BACKGROUND: The role of nitric oxide (NO) on bone metabolism is controversial, since it can either stimulate bone formation or resorption. We investigated the effect of local administration of the NO donor isosorbide in an experimental periodontal disease model. METHODS: Wistar rats were subjected to a ligature placement around the cervix of the right second upper molar and were sacrificed after 11 days. Alveolar bone loss was measured in one quadrant as the sum of the distances between the cuspid tip and the alveolar bone along the axis of each molar root, which was subtracted from the contralateral side, used as unligated control. The semiquantitative histopathological scale of the periodontium was based on cell infiltration and alveolar bone and cementum integrity.
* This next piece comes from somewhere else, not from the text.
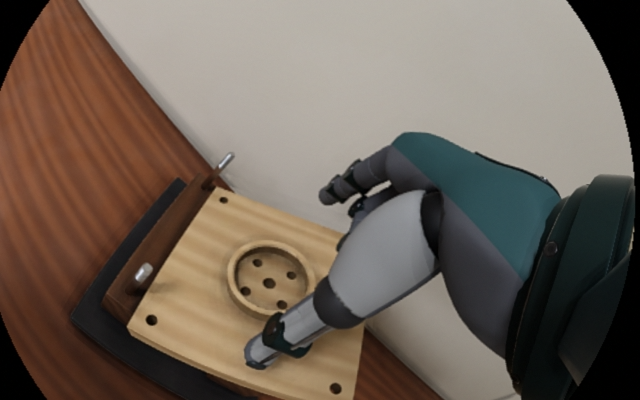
Groups were treated with a gel containing 1% or 5% isosorbide applied to the vestibular side of the molar gingiva 1 hour before the placement of the ligature and then twice daily until sacrifice. Controls included one group subjected to periodontitis and no treatment (NT) and another that received the gel containing just the vehicle (V). RESULTS: The application of the vehicle gel produced an increase of the alveolar bone resorption, without altering the inflammatory changes, compared to the NT group. The 5% isosorbide produced a significant reduction of the alveolar bone resorption, compared to V and NT. This reduction was confirmed by histological analysis, showing less inflammatory cell infiltration and preservation of the cementum and the alveolar process. CONCLUSION: Local application of isosorbide reduces alveolar bone resorption in experimental periodontal disease in rats, suggesting a local anti-inflammatory effect of isosorbide.